How soon after your first symptom did you start to experience the spreading? It started with my feet last year but suddenly this year my ear and occasionally my fingers will experience flares as well. I’m curious how quickly other areas can be affected.

The spreading happened pretty quickly for me. In about an 8 week span from my first flair it went from my feet to my hands and then kind of just took over my body. So did the intensity of the burning


This is a picture of how bad my hands are getting. I am keeping my fingers crossed that my shoulders are the last place it spreads too.

Hi CarterDK!

You are so right about being your own advocate. I fight so hard to get Doctors to listen to me. I fought for 2 years to get someone to believe me about my neck pain and finally a spinal surgeon took me serious and fused me because my Cervical discs from C5-C7 had degenerated to the point I would have been paralyzed in a year due to spinal cord compression.
I feel like a ping pong ball in this medical system. A lot of Doctore just want to close the door in your face because they do not want to take responsibility for you. I have waited 2 years to get into a pain clinic here and got a call yesterday from my GP telling me it will be another 24 months of waiting. Everyone thinks Canada has such a wonderful medical system but we really don’t.
I will never stop fighting for myself but it really eats away at your soul when you are treated just like a number.

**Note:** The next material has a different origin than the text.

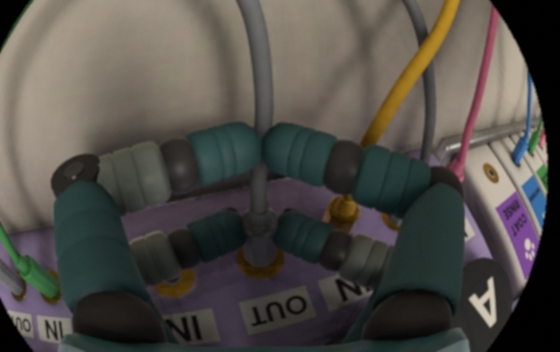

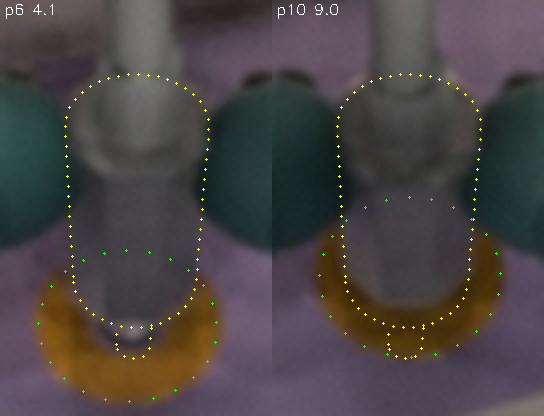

I think most would find 4 years to be an inordinate amount of time to wait when you have pressing medical concerns. Two years is already ample time for the system to address your situation. Have you considered taking your story to the media? You know, pitched as something like “medical nightmare is evidence Canada’s health care system can’t handle rare diseases” type stuff? No one likes bad publicity, especially politicians. Public shaming can be an effective tool to get large bureaucratic institutions to act on your behalf. Once the story is in the public domain, they’ll want to make it go away. If your situation is common in Canada, with people having to wait years for help while in excruciating pain, even that is newsworthy. That’s a story that needs to be heard. Make yourself too big for the system to ignore.